5. Use CIM (Figure 1.9) to illustrate the innovation process in this case.

Natural sciences cycle

Many innovations are applications of existing technology, in such cases this part of the framework may not be used. In the pharmaceutical industry there clearly are examples of new science. And every year there are Nobel prizes awarded for significant knowledge contributions.



Integrated engineering cycle

As with so many innovations this is where most of the technical effort takes place. The pharma industry spends much effort trying to find out the properties of drugs and their impact on humans. This is the first stage of the product development process.



Differentiated services cycle

During this phase, the technology is adapted to meet specific needs of customers. A good example of where the pharma industry has been successful in this area is the drug Asprin. It has been applied to many different areas and is claimed to offer benefits to many different conditions. Manufacturers have thus targeted and promoted the drug at these opportunities.



Social sciences cycle

Significant efforts are made in this part to try to get customers, regulators, etc. to support the concept. In the pharma industry regulators play a big role here. The industry is heavily regulated to try to protect consumers.



Entrepreneur

Sometimes this is an individual, sometimes a project team.

In the pharma industry like many large industrialised industries. There will be project leaders who are responsible for developing products/projects and their skills help push ideas through development to completion.

6. Nobel Prize winning economist Joseph Stiglitz argues that prizes rather than patents could stimulate scientific competition. Explain how this might work.

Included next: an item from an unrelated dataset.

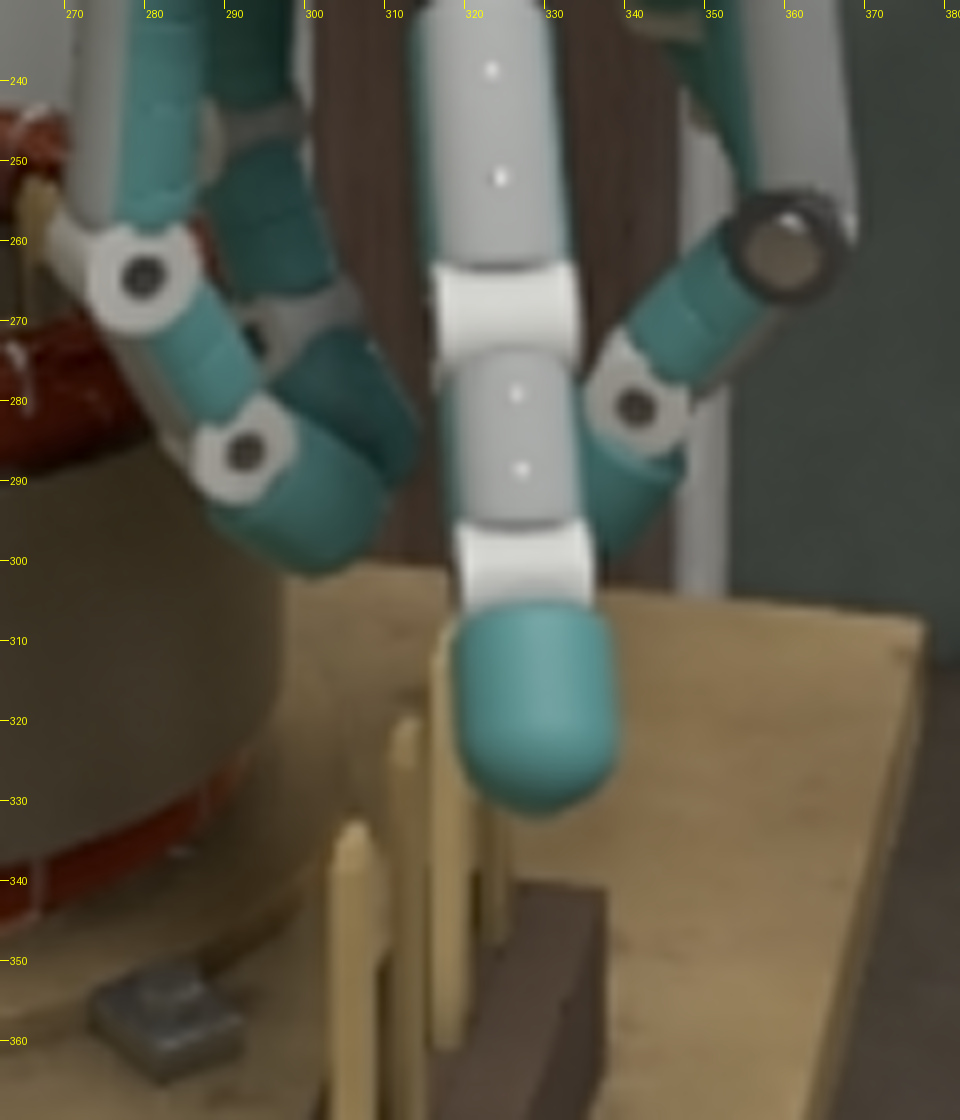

The fundamental problem with the patent system is simple: it is based on restricting the use of knowledge. Because there is no extra cost associated with an additional individual enjoying the benefits of any piece of knowledge, restricting knowledge is inefficient. But the patent system not only restricts the use of knowledge; by granting (temporary) monopoly power, it often makes medications unaffordable for people who don’t have insurance. There is an alternative way of financing and incentivising research that, at least in some instances, could do a far better job than patents, both in directing innovation and ensuring that the benefits of that knowledge are enjoyed as widely as possible: a medical prize fund that would reward those who discover cures and vaccines. Since governments already pay the cost of much drug research directly or indirectly, through prescription benefits, they could finance the prize fund, which would award the biggest prizes for developers of treatments or preventions for costly diseases affecting hundreds of millions of people.



Case study notes


This case study explores the use of cork as a way of sealing wine in a bottle, which is referred to as a closure in the wine industry. This 400-year-old industry with all its associated working practices has continued largely unaffected by technology changes in almost all other industries – until, that is, the 1990s when synthetic plastic closures were used by some wine producers instead of natural cork. With a requirement of over 17 billion wine bottle closures a year, the cork industry could arguably afford a little competition, but it seems the cork industry had not recognised the significant changes taking place in the wine industry to which it acts as a supplier (Cole, 2006). The wine industry was experiencing a revolution where new producers from Australia, California and Chile had new and different requirements. In a matter of a few years, the industry had changed completely.

Finally, while the battle over closures rages, the so-called traditionalists argue that the wine industry is merely exploiting profits in the short-term by producing large-volume homogenised wine and that this may harm the wine industry in the long-term because consumers will grow bored with the uniformity of style.